CLI 実行とファイル編集ができるエージェントであれば、Claude Code でも Cursor でも、たぶん同じように進められます。

Skill にする

この流れが 1 回うまくいったら、次は Skill 化です。

今回まとめた公開版の Skill はこれです。

packet-capture-analysis

GitHub の branch 名や path を取り違えると 404 になりやすいので、この記事では実在確認済みの SKILL.md 直リンクを置いています。

Skill 自体をもっと知りたい方は、以前書いたこちらの記事もあわせてどうぞ。

Skill 化も Copilot にまるごと任せました。
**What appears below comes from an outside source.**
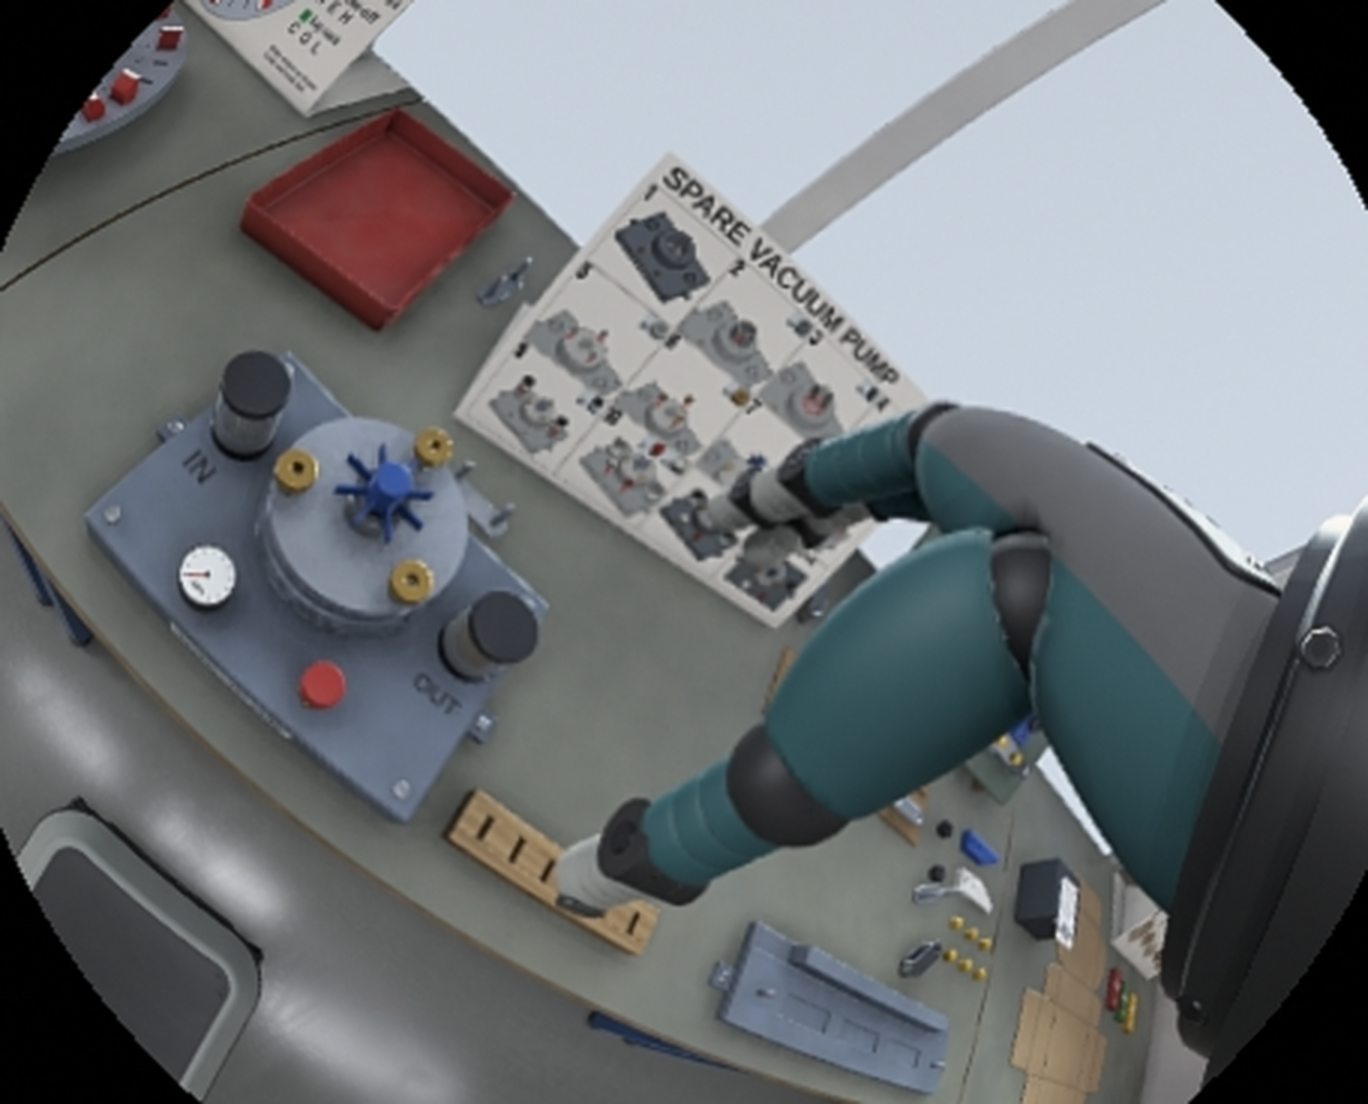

今回の解析ログをそのまま渡すだけだと手順の羅列で終わってしまうので、追加で 「パケットキャプチャ解析の一般的なナレッジを Web で調べてきて、合わせて Skill に反映して」 と指示しました。

Copilot が Web 検索で集めてきた知識と、今回の実体験を重ねてまとめた結果、Skill には次のような観点が入っています。

  • 方法論の原則
  • 分岐条件
  • アンチパターン
  • 標準出力
  • 完了条件

ここまで入れておくと、次に同じ手の解析をやるとき、Skill を渡して 「この通りにやって」 と伝えるだけで済みます。

渡すときの完了条件はこんな感じで固定しました。

  • Markdown レポートを出す
  • 上位通信先を示す
  • 上位会話を示す
  • 根拠付きの IP ラベル表を出す
  • PNG を最低 2 枚以上出す

毎回同じ成果物が返ってくるようになるので、「よくわからないからもう一回指示し直す」が減ります。

まとめ

最初の問い「GitHub Copilot でパケットキャプチャ解析はできるのか?」の答えは、「できる。.pcapng をコンテキストとして扱えるので、本格的なトラブルシューティングにもそのまま使える」 でした。

実戦で固定したのは、次の 5 点です。

  • Protocol Hierarchy / Endpoints / Conversations を最初の 3 手として固定する
  • Python で派生集計と可視化を作る
  • IP を根拠付きでラベル化し、その流れごと Skill 化する
  • Expert Information は結論ではなく出発点として使う
  • 暗号化通信は本文復号にこだわりすぎず、行動特性(時系列・相手先の偏り)で整理する

この調子だと、実際のネットワークトラブルで「まずこの .pcapng 見て、変な通信ないか調べて」と渡す使い方が普通にできます。毎回同じ切り分けを思い出すのもいい加減つらいので、次は実際の障害対応で無意識に Copilot に投げてそうです。